С тяжелым чувством вернулся он тогда домой. Входил в колею обычной повседневной жизни и с острой болью, каким-то новым зрением смотрел на Белую речку. Свалки мусора на окраине, расквашенные дороги, по которым в распутицу ни пройти, ни проехать, обросшие навозом фермы – все бросалось в глаза, кричало безмолвным криком о нехватке настоящих хозяев. Общую картину не спасали даже новенькие кирпичные домики, возле них было все то же: грязь, поломанные изгороди, и в садиках – засохшие прутики неизвестно каких деревьев. Но еще больше, чем сама эта картина, поражало другое – люди привыкли так жить, жили и считали, что все идет правильно. Противилась душа, не принимала устоявшегося порядка вещей, и Иван не заметил, когда он стал ненавидеть серость и убогость родной деревни, общую укоренившуюся привычку к плохой работе. Странно, непонятно, но ведь привыкли: в одном месте килограмм хлеба рассыпали, в другом. Килограммы вырастают в центнеры, центнеры – в тонны. А от кого зависит?
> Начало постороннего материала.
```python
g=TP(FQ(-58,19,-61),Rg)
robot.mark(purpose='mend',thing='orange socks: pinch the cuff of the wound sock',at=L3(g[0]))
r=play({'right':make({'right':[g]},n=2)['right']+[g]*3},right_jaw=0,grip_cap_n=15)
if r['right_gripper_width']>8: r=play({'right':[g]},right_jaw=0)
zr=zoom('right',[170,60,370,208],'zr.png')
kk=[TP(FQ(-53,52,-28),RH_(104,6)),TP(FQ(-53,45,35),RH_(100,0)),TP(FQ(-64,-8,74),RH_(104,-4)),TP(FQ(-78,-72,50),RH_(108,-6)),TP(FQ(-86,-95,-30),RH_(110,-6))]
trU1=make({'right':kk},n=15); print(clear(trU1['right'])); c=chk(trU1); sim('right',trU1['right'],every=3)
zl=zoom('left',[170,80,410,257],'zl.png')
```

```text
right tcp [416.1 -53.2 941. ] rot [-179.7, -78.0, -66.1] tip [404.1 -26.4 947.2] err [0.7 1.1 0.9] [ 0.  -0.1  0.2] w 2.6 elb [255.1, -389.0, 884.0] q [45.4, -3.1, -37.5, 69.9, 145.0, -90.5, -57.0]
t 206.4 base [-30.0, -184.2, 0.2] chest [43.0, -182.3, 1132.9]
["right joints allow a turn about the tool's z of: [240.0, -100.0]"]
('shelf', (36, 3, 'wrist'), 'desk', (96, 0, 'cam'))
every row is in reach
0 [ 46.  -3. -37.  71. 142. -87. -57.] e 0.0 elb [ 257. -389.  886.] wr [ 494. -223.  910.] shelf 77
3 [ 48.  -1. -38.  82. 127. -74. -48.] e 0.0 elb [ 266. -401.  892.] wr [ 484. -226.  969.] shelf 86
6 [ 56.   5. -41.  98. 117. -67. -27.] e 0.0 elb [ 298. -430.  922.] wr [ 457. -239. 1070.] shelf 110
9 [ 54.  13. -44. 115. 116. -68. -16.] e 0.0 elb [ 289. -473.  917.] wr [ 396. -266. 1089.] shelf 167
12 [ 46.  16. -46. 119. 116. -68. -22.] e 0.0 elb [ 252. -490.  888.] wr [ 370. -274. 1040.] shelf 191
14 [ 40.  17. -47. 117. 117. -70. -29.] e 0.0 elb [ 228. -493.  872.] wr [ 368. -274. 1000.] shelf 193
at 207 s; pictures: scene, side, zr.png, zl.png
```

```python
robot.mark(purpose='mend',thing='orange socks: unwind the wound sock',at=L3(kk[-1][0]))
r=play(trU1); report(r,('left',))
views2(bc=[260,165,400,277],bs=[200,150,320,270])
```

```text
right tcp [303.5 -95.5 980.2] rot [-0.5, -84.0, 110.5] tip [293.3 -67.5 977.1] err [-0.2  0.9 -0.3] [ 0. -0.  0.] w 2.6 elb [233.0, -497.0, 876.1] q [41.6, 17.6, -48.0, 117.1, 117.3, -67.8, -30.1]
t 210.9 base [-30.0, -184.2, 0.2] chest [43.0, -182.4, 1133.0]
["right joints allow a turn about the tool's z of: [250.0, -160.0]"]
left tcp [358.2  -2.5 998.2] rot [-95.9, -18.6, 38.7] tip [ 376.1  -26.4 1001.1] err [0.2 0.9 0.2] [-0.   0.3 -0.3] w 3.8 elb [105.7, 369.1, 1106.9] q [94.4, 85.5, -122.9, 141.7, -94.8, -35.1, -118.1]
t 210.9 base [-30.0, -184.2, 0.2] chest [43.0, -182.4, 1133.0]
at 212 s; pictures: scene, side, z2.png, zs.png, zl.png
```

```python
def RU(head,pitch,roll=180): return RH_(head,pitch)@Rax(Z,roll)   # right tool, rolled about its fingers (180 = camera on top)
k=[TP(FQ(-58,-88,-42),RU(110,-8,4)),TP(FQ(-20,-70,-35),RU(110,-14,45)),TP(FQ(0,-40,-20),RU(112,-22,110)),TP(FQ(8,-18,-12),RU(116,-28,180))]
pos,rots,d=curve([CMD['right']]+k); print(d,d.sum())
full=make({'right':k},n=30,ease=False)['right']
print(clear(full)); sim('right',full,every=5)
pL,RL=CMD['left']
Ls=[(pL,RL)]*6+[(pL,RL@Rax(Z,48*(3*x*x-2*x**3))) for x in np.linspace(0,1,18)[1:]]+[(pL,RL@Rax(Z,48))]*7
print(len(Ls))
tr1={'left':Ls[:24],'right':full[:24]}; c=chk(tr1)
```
От него, только от него.
Иван даже правило для себя вывел и название ему придумал: «Невидные они и конкретный я». Они – плохо думают, делают ошибки, ляпают плохие комбайны и машины, тащат под себя что плохо лежит, они в грехах, как цыплята в пуху. А я – человек правильный, честный. Если и сделал плохо, и понимаю, что плохо, то быстро найду себе оправдание – обстоятельства так сложились. Ведь оправдал же он самого себя за сворованный ремень? Оправдал. Значит, мало вывести правило, надо еще и жить по нему, не отступая ни на каплю.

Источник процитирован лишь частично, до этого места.